Мон встал и начал ходить взад-вперед.

— У нас не было о ней никаких данных, за исключением нескольких татуировок на ее руках, но они нам ничего не говорили.

— Разумеется, нет, — подтвердил Мински.

— У нас было несколько подобных случаев, в том числе беженцы. Для опознания мы вызывали их на допросы в алфавитном порядке. Таким образом, две недели тому назад вашу жену звали госпожа «Е».

— Госпожа «Е», — повторил Мински. — Две недели тому назад ее звали госпожа «Е». Я ничего не слышал о ней в течение трех лет и вдруг…

Мон остановился и пристально посмотрел на Мински.

— Я провел много времени с вашей женой. Вначале это был просто профессиональный интерес. После интенсивной терапии ваша жена вспомнила свое имя, откуда она родом, свою свадьбу и ваше имя. А завершил дело Красный Крест. Быстрый прогресс объяснялся тем фактом, что вы направили запросы во множество отделений Красного Креста.

— Но кто же тогда был похоронен вблизи Хофа? — пробормотал Мински.

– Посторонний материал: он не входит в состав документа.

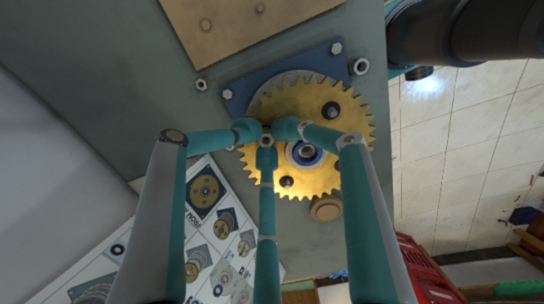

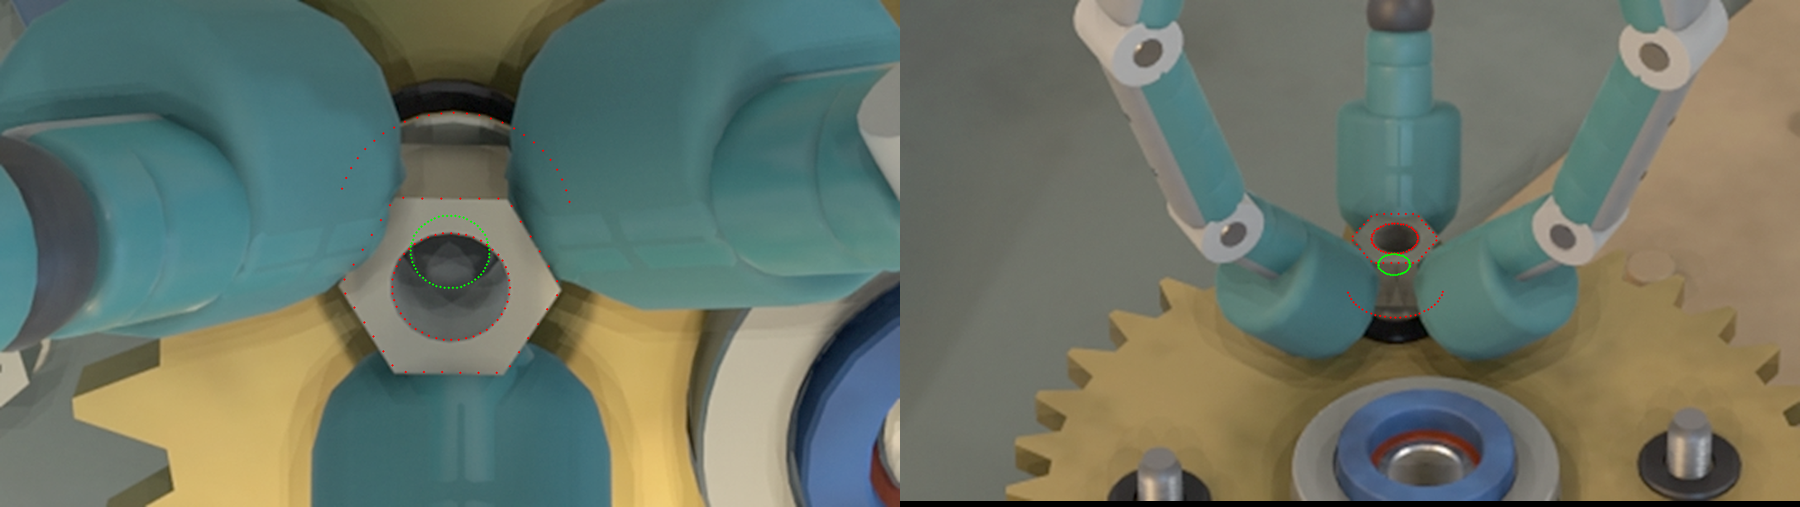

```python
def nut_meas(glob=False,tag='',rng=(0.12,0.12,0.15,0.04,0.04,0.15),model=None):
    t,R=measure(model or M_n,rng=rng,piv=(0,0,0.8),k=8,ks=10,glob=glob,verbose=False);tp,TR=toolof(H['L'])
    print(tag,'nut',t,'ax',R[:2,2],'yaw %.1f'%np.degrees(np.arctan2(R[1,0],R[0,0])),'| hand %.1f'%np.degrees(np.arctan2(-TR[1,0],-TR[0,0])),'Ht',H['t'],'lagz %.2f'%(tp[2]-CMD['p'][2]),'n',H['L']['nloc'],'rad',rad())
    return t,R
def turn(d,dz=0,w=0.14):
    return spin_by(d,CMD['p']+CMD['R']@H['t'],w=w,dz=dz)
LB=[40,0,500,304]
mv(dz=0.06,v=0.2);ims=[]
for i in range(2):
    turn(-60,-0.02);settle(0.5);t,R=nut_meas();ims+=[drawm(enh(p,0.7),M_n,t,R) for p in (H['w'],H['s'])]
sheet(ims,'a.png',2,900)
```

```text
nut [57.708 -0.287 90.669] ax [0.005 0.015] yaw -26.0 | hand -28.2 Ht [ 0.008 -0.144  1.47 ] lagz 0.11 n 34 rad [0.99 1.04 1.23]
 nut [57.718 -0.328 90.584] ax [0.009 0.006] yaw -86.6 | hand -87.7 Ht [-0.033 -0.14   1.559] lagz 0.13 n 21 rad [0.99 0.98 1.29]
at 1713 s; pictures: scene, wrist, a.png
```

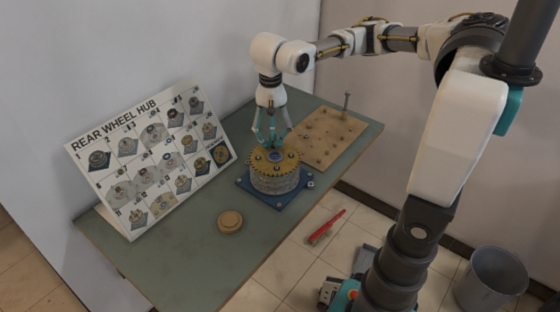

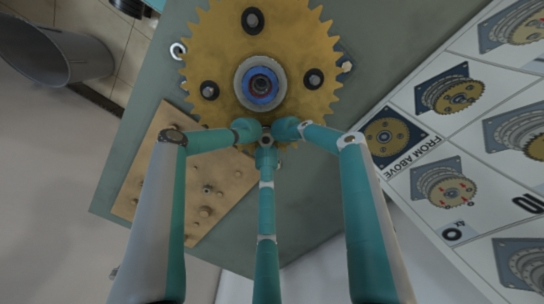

— Русская женщина, Людмила Шидловская. Мы это уже выяснили. Ваша жена жила в одной комнате вместе с Людмилой Шидловской. Эта, с позволения сказать, комната была отделена тонкой перегородкой от соседнего помещения, в котором лежали двое американских солдат. Одежда обеих пациенток висела на гвоздях, вбитых в деревянную стену. Одиннадцатого ноября, ночью, от сердечного приступа скончалась Людмила Шидловская.

— Откуда вам это известно?

— Красный Крест обнаружил свидетельство о смерти, причиной которой явился порок сердца. Об остальном мы можем только догадываться, — продолжал Мон. — Я не исключаю того, что ваша жена уже в то время страдала психическим расстройством. Она в очередной раз пережила сильное нервное потрясение, когда умерла ее подруга по комнате. Это еще больше усугубило ее болезненное состояние. В темноте ваша жена по ошибке надела платье умершей подруги, затем вылезла через окно и удрала. Она никогда не вспоминала о своем пребывании в госпитале, не рассказывала ни о своей болезни, ни о Людмиле Шидловской. О смерти ее соседки по комнате я узнал только из врачебной документации. Ваша жена никогда не упоминала и о своем бегстве из госпиталя. Скорее всего она не осознавала своих действий. Это всего лишь моя догадка, — продолжал профессор, — но я ясно представляю себе, что произошло в действительности. Врачи и санитары на утренней смене обнаружили труп женщины и рядом пустую постель. На этом основании они пришли, очевидно, к выводу, что исчезнувшая пациентка была выписана из больницы прошлой ночью, к тому же не было и платья, а в оставшейся одежде было удостоверение личности на имя Рашель Мински.

— Но была же фотография!

— К сожалению, не во всех удостоверениях есть фото, — объяснил профессор Мон. — Это удостоверение по-прежнему находилось в регистратуре в Хофе. В документах, найденных в одежде вашей жены, фотографии не было. Таким образом, под именем вашей жены была похоронена другая женщина.

— Да… — пробормотал Борис, пристально глядя на фото, стоявшее на столе. — А как моя жена добралась до Франкфурта?